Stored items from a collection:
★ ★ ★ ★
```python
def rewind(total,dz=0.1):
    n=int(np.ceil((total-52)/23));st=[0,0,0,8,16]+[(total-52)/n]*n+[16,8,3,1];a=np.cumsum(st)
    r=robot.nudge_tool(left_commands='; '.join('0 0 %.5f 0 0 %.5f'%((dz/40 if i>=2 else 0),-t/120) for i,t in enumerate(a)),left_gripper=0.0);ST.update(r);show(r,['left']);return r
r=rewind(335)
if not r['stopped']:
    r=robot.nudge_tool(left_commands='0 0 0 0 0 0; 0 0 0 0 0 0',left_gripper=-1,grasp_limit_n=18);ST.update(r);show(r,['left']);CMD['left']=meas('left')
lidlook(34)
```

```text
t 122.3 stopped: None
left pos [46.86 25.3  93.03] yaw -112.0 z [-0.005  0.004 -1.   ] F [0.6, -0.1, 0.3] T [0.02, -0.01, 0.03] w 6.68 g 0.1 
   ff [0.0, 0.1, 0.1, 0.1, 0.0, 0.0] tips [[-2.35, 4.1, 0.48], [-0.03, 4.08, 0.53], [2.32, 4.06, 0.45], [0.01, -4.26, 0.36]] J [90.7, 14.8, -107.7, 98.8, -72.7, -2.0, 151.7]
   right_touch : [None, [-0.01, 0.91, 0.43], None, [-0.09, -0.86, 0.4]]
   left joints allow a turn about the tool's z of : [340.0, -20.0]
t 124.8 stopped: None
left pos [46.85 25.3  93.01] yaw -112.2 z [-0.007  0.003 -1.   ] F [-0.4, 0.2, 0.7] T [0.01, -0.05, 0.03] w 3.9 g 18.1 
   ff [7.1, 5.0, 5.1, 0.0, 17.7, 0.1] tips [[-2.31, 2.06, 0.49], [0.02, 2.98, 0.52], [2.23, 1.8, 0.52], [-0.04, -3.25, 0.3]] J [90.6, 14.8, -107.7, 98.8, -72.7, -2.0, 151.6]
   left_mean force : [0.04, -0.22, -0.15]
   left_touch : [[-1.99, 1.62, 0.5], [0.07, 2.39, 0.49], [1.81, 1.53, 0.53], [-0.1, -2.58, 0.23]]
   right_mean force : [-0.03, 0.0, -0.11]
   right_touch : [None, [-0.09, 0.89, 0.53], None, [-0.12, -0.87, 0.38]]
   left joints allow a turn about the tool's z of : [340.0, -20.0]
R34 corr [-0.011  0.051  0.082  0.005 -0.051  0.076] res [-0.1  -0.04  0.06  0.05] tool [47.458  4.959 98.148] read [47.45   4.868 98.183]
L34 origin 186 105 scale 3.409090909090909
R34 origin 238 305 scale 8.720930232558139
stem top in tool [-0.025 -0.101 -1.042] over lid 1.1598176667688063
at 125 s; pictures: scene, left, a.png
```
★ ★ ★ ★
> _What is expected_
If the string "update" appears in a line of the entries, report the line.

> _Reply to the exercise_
    r=robot.nudge_tool(left_commands='; '.join('0 0 %.5f 0 0 %.5f'%((dz/40 if i>=2 else 0),-t/120) for i,t in enumerate(a)),left_gripper=0.0);ST.update(r);show(r,['left']);return r
    r=robot.nudge_tool(left_commands='0 0 0 0 0 0; 0 0 0 0 0 0',left_gripper=-1,grasp_limit_n=18);ST.update(r);show(r,['left']);CMD['left']=meas('left')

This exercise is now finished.